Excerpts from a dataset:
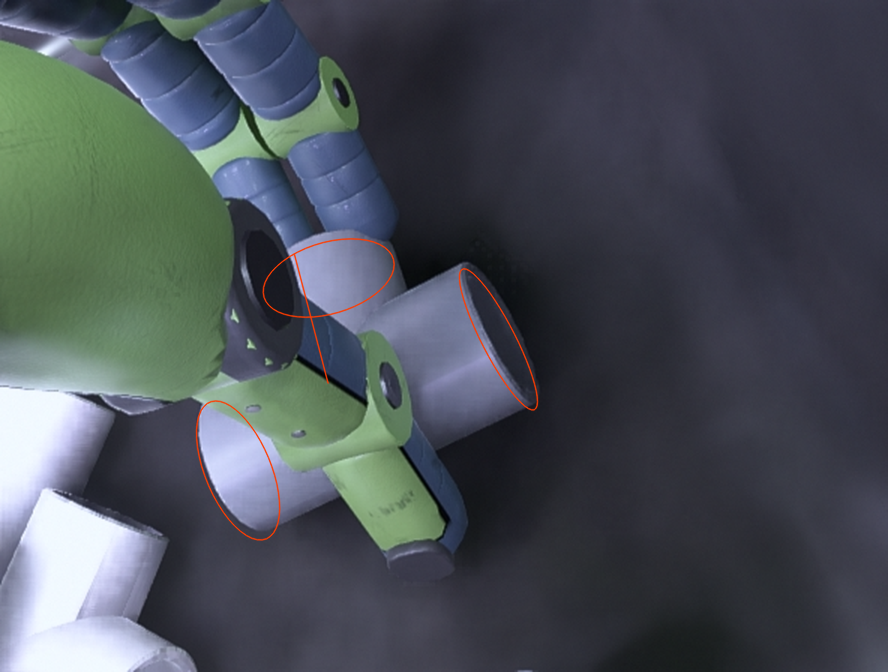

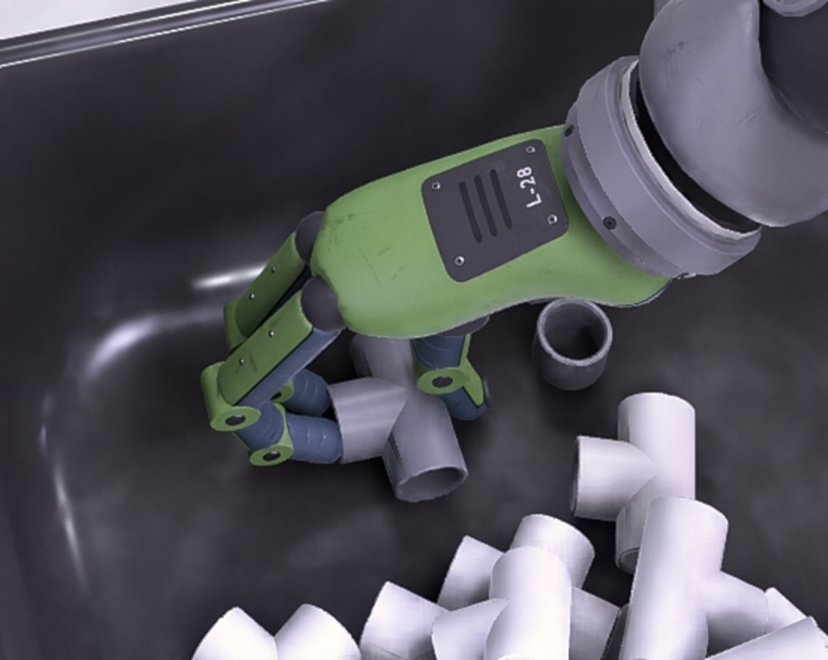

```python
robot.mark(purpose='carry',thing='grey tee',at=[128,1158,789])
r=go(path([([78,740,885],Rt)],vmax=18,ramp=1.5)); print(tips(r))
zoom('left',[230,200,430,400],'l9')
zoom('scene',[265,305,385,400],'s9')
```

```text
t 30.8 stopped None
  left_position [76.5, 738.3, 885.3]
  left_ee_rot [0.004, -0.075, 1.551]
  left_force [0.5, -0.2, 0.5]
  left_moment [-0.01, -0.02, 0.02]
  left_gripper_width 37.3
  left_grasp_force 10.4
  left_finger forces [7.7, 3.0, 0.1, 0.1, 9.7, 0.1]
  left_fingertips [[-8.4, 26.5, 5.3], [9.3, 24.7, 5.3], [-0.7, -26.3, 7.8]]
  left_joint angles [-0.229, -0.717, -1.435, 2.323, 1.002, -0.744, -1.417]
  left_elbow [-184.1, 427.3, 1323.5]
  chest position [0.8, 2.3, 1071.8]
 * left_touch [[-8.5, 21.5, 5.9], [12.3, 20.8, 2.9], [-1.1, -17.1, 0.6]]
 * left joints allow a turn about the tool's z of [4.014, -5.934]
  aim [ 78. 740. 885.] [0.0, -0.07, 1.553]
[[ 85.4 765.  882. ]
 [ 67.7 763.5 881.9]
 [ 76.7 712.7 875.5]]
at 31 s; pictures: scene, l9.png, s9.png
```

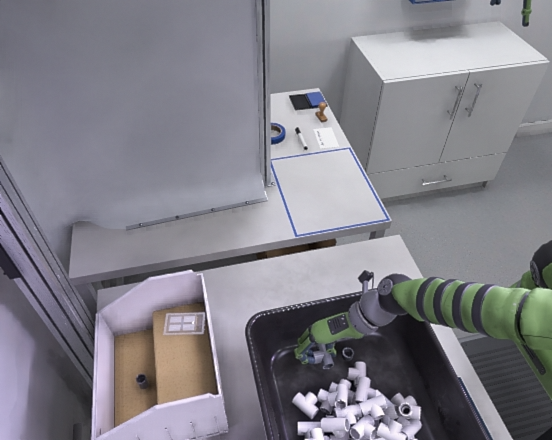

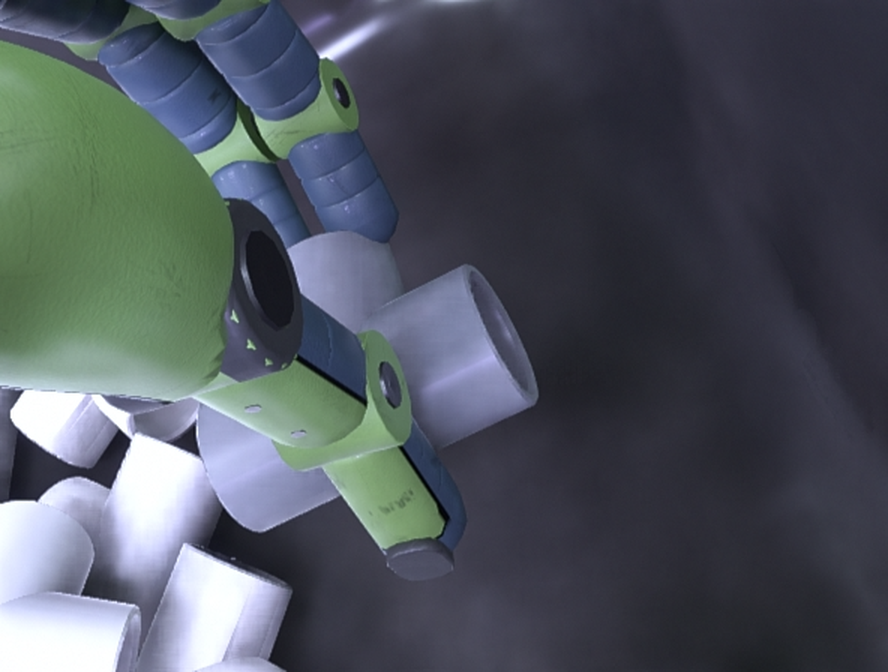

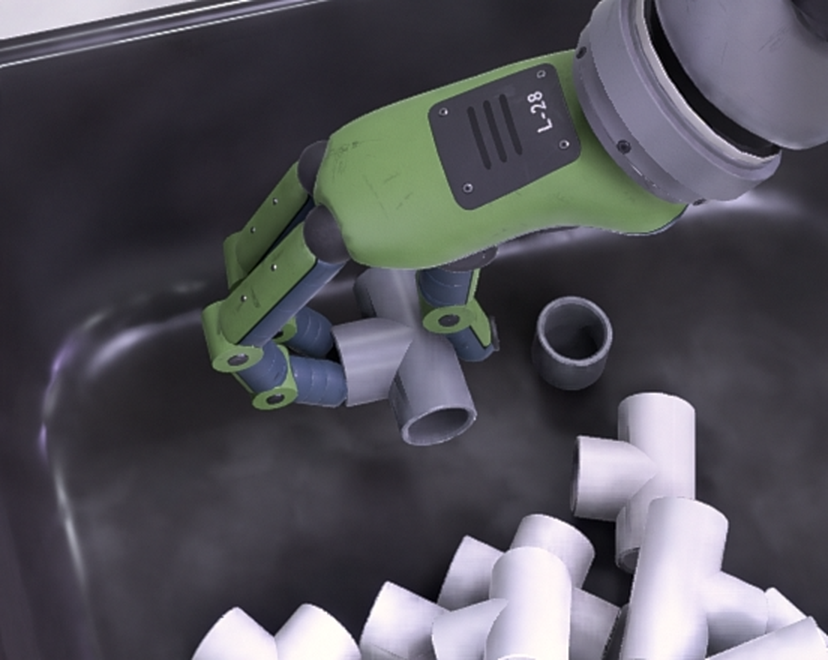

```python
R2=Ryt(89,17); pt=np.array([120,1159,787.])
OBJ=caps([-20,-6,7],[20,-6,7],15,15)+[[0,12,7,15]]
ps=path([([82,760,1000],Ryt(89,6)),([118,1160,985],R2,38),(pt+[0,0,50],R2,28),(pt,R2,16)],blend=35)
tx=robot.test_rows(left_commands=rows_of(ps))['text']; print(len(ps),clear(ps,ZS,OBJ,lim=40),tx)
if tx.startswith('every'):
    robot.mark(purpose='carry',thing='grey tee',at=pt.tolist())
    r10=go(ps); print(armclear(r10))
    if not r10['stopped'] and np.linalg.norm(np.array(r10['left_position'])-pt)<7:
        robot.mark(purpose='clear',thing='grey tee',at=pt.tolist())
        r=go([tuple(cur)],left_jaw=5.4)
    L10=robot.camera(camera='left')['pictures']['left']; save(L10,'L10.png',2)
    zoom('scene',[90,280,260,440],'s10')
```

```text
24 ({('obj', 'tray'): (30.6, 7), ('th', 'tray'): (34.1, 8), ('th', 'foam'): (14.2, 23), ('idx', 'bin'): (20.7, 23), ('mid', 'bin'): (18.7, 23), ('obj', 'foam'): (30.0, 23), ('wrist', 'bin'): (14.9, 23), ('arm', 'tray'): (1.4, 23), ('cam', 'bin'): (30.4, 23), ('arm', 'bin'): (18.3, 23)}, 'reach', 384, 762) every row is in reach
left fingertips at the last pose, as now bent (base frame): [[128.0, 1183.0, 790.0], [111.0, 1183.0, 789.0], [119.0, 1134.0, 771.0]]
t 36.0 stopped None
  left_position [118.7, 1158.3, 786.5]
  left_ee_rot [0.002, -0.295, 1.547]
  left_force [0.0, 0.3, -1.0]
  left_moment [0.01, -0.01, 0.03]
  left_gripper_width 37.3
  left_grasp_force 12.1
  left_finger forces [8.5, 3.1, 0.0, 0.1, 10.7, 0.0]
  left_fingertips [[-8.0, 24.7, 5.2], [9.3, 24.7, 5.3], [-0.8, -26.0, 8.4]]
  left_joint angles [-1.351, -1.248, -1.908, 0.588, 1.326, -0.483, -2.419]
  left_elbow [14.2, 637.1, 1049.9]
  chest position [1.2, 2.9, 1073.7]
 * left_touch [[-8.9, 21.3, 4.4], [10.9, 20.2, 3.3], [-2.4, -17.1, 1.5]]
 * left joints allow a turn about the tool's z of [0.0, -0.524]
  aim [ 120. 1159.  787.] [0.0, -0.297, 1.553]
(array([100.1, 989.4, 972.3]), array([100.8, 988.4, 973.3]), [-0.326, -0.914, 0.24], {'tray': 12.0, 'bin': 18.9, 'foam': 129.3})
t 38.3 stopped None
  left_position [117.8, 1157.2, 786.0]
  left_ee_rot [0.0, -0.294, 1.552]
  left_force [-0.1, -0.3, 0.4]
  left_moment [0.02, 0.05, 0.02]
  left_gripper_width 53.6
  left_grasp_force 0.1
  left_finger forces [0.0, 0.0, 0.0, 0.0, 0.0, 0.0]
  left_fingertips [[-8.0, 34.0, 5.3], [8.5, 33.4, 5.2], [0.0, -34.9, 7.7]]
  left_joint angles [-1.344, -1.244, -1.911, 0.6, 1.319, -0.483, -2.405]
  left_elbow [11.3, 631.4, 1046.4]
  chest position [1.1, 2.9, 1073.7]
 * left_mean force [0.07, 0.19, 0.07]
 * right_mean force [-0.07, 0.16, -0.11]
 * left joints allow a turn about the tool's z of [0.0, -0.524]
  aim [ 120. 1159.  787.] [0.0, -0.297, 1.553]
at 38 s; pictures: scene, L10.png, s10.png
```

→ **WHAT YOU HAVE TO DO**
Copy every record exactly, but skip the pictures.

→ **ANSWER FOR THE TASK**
```python
robot.mark(purpose='carry',thing='grey tee',at=[128,1158,789])
r=go(path([([78,740,885],Rt)],vmax=18,ramp=1.5)); print(tips(r))
zoom('left',[230,200,430,400],'l9')
zoom('scene',[265,305,385,400],'s9')
```

```text
t 30.8 stopped None
  left_position [76.5, 738.3, 885.3]
  left_ee_rot [0.004, -0.075, 1.551]
  left_force [0.5, -0.2, 0.5]
  left_moment [-0.01, -0.02, 0.02]
  left_gripper_width 37.3
  left_grasp_force 10.4
  left_finger forces [7.7, 3.0, 0.1, 0.1, 9.7, 0.1]
  left_fingertips [[-8.4, 26.5, 5.3], [9.3, 24.7, 5.3], [-0.7, -26.3, 7.8]]
  left_joint angles [-0.229, -0.717, -1.435, 2.323, 1.002, -0.744, -1.417]
  left_elbow [-184.1, 427.3, 1323.5]
  chest position [0.8, 2.3, 1071.8]
 * left_touch [[-8.5, 21.5, 5.9], [12.3, 20.8, 2.9], [-1.1, -17.1, 0.6]]
 * left joints allow a turn about the tool's z of [4.014, -5.934]
  aim [ 78. 740. 885.] [0.0, -0.07, 1.553]
[[ 85.4 765.  882. ]
 [ 67.7 763.5 881.9]
 [ 76.7 712.7 875.5]]
at 31 s; pictures: scene, l9.png, s9.png
```




```python
R2=Ryt(89,17); pt=np.array([120,1159,787.])
OBJ=caps([-20,-6,7],[20,-6,7],15,15)+[[0,12,7,15]]
ps=path([([82,760,1000],Ryt(89,6)),([118,1160,985],R2,38),(pt+[0,0,50],R2,28),(pt,R2,16)],blend=35)
tx=robot.test_rows(left_commands=rows_of(ps))['text']; print(len(ps),clear(ps,ZS,OBJ,lim=40),tx)
if tx.startswith('every'):
    robot.mark(purpose='carry',thing='grey tee',at=pt.tolist())
    r10=go(ps); print(armclear(r10))
    if not r10['stopped'] and np.linalg.norm(np.array(r10['left_position'])-pt)<7:
        robot.mark(purpose='clear',thing='grey tee',at=pt.tolist())
        r=go([tuple(cur)],left_jaw=5.4)
    L10=robot.camera(camera='left')['pictures']['left']; save(L10,'L10.png',2)
    zoom('scene',[90,280,260,440],'s10')
```

```text
24 ({('obj', 'tray'): (30.6, 7), ('th', 'tray'): (34.1, 8), ('th', 'foam'): (14.2, 23), ('idx', 'bin'): (20.7, 23), ('mid', 'bin'): (18.7, 23), ('obj', 'foam'): (30.0, 23), ('wrist', 'bin'): (14.9, 23), ('arm', 'tray'): (1.4, 23), ('cam', 'bin'): (30.4, 23), ('arm', 'bin'): (18.3, 23)}, 'reach', 384, 762) every row is in reach
left fingertips at the last pose, as now bent (base frame): [[128.0, 1183.0, 790.0], [111.0, 1183.0, 789.0], [119.0, 1134.0, 771.0]]
t 36.0 stopped None
  left_position [118.7, 1158.3, 786.5]
  left_ee_rot [0.002, -0.295, 1.547]
  left_force [0.0, 0.3, -1.0]
  left_moment [0.01, -0.01, 0.03]
  left_gripper_width 37.3
  left_grasp_force 12.1
  left_finger forces [8.5, 3.1, 0.0, 0.1, 10.7, 0.0]
  left_fingertips [[-8.0, 24.7, 5.2], [9.3, 24.7, 5.3], [-0.8, -26.0, 8.4]]
  left_joint angles [-1.351, -1.248, -1.908, 0.588, 1.326, -0.483, -2.419]
  left_elbow [14.2, 637.1, 1049.9]
  chest position [1.2, 2.9, 1073.7]
 * left_touch [[-8.9, 21.3, 4.4], [10.9, 20.2, 3.3], [-2.4, -17.1, 1.5]]
 * left joints allow a turn about the tool's z of [0.0, -0.524]
  aim [ 120. 1159.  787.] [0.0, -0.297, 1.553]
(array([100.1, 989.4, 972.3]), array([100.8, 988.4, 973.3]), [-0.326, -0.914, 0.24], {'tray': 12.0, 'bin': 18.9, 'foam': 129.3})
t 38.3 stopped None
  left_position [117.8, 1157.2, 786.0]
  left_ee_rot [0.0, -0.294, 1.552]
  left_force [-0.1, -0.3, 0.4]
  left_moment [0.02, 0.05, 0.02]
  left_gripper_width 53.6
  left_grasp_force 0.1
  left_finger forces [0.0, 0.0, 0.0, 0.0, 0.0, 0.0]
  left_fingertips [[-8.0, 34.0, 5.3], [8.5, 33.4, 5.2], [0.0, -34.9, 7.7]]
  left_joint angles [-1.344, -1.244, -1.911, 0.6, 1.319, -0.483, -2.405]
  left_elbow [11.3, 631.4, 1046.4]
  chest position [1.1, 2.9, 1073.7]
 * left_mean force [0.07, 0.19, 0.07]
 * right_mean force [-0.07, 0.16, -0.11]
 * left joints allow a turn about the tool's z of [0.0, -0.524]
  aim [ 120. 1159.  787.] [0.0, -0.297, 1.553]
at 38 s; pictures: scene, L10.png, s10.png
```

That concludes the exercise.